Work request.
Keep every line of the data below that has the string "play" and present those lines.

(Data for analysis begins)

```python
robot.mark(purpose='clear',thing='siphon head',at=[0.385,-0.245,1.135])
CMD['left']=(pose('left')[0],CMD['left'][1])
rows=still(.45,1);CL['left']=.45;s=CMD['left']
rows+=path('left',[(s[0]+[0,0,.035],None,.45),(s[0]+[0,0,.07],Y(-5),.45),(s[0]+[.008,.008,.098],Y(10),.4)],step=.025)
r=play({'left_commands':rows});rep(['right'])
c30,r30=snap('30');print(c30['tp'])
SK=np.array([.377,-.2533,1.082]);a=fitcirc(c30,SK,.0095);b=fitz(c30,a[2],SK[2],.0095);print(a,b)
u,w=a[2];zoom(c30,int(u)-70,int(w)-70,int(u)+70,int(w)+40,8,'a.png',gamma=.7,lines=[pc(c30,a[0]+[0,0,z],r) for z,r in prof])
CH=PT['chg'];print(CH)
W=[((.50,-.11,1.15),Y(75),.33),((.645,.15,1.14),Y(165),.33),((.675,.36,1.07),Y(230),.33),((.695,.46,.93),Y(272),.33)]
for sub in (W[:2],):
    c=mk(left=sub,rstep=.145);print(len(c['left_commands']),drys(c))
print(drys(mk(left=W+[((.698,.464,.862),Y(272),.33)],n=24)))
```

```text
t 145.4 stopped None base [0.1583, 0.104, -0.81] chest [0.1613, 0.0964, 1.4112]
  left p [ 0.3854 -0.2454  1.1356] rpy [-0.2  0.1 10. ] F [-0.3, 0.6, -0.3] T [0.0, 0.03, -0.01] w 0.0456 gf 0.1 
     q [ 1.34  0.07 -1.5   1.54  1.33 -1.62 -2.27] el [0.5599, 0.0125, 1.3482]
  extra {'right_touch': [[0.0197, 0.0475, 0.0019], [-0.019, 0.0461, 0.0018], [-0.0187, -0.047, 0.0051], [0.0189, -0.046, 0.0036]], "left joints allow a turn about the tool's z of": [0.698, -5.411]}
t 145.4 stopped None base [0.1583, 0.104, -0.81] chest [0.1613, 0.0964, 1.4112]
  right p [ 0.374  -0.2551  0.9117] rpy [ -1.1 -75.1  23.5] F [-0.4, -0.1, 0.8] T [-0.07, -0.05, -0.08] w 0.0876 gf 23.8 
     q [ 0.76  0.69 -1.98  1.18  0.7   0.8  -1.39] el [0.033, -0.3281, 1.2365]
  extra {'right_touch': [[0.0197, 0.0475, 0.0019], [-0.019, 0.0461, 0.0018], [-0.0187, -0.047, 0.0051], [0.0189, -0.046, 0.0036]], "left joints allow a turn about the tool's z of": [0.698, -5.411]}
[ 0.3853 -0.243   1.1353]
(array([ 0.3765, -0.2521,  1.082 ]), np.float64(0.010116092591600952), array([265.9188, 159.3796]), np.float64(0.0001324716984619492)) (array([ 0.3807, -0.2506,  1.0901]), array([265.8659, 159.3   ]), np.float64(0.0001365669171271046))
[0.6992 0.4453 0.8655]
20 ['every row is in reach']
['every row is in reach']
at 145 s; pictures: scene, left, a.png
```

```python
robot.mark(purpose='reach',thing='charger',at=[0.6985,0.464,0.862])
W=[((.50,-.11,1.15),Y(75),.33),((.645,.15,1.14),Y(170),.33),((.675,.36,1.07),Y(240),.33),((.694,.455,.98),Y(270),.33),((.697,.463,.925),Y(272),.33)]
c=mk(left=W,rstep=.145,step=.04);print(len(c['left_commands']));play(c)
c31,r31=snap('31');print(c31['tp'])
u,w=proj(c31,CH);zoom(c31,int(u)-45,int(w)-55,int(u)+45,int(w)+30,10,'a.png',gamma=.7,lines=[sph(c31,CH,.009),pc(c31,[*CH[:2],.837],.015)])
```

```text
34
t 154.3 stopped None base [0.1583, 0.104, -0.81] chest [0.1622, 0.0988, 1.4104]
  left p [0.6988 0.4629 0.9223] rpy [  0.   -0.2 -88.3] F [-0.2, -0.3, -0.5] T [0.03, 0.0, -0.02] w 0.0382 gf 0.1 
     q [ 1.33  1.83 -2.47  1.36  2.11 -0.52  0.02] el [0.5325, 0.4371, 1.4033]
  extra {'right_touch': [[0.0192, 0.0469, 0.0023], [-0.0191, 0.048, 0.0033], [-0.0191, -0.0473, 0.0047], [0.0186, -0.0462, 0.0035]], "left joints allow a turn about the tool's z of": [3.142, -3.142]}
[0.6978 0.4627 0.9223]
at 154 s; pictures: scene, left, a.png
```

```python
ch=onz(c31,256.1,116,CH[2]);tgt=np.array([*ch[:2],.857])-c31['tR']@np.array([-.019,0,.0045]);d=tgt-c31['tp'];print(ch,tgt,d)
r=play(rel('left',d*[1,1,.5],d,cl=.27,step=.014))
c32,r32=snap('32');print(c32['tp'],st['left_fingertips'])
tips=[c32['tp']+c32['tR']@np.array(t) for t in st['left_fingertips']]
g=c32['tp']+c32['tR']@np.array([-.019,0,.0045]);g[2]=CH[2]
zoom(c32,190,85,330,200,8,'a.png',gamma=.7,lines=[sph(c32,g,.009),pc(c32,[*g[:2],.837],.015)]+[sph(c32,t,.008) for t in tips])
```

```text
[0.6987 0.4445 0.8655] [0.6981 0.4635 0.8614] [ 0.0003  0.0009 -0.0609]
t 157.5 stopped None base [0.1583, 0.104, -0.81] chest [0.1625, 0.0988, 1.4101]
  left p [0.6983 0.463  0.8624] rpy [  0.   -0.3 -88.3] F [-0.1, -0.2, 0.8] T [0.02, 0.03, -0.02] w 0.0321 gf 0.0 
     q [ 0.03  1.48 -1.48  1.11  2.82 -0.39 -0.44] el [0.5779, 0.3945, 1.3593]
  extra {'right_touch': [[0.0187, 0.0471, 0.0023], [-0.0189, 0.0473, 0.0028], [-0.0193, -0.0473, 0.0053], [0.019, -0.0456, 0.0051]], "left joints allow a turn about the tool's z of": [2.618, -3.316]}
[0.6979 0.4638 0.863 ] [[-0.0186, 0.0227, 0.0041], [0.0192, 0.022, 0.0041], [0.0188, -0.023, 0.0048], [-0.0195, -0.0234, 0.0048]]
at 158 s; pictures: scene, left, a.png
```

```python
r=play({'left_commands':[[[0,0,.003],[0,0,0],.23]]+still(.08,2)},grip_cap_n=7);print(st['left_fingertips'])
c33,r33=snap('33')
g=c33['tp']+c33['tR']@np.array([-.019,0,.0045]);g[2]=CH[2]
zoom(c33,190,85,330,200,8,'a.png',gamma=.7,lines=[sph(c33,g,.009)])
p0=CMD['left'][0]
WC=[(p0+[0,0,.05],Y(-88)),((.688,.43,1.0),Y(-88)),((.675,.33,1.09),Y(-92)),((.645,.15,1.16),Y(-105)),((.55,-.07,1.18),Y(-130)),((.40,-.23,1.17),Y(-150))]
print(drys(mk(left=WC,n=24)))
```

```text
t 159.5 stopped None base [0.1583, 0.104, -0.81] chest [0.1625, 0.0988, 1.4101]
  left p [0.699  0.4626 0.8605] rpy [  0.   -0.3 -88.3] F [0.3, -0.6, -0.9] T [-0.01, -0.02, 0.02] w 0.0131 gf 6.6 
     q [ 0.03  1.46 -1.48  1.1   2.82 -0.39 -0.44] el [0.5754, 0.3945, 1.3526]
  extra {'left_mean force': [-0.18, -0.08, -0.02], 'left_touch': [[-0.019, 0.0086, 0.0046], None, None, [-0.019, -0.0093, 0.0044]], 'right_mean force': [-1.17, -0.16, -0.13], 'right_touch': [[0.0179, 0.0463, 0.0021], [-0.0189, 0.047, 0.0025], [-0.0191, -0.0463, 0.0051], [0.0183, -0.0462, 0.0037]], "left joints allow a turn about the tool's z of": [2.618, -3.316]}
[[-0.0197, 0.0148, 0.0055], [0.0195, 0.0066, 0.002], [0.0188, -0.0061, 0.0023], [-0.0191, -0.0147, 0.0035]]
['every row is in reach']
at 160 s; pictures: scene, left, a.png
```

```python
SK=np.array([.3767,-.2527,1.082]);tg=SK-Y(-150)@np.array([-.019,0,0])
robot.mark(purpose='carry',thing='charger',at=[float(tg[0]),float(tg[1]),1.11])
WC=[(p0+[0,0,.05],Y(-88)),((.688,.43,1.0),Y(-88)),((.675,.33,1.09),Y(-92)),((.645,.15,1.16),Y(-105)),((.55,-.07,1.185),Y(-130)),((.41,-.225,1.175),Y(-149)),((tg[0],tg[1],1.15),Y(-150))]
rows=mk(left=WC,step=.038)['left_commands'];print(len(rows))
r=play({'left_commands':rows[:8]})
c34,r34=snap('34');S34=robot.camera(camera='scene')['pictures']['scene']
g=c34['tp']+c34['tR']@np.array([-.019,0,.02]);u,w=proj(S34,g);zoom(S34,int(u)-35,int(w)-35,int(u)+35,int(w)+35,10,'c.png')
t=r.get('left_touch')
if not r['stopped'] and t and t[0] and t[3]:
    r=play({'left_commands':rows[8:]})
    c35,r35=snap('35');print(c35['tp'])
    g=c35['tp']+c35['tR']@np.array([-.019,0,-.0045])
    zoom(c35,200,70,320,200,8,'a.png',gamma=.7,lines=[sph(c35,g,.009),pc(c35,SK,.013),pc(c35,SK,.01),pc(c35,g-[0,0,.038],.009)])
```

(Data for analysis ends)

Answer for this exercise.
r=play({'left_commands':rows});rep(['right'])
c=mk(left=W,rstep=.145,step=.04);print(len(c['left_commands']));play(c)
r=play(rel('left',d*[1,1,.5],d,cl=.27,step=.014))
r=play({'left_commands':[[[0,0,.003],[0,0,0],.23]]+still(.08,2)},grip_cap_n=7);print(st['left_fingertips'])
r=play({'left_commands':rows[:8]})
    r=play({'left_commands':rows[8:]})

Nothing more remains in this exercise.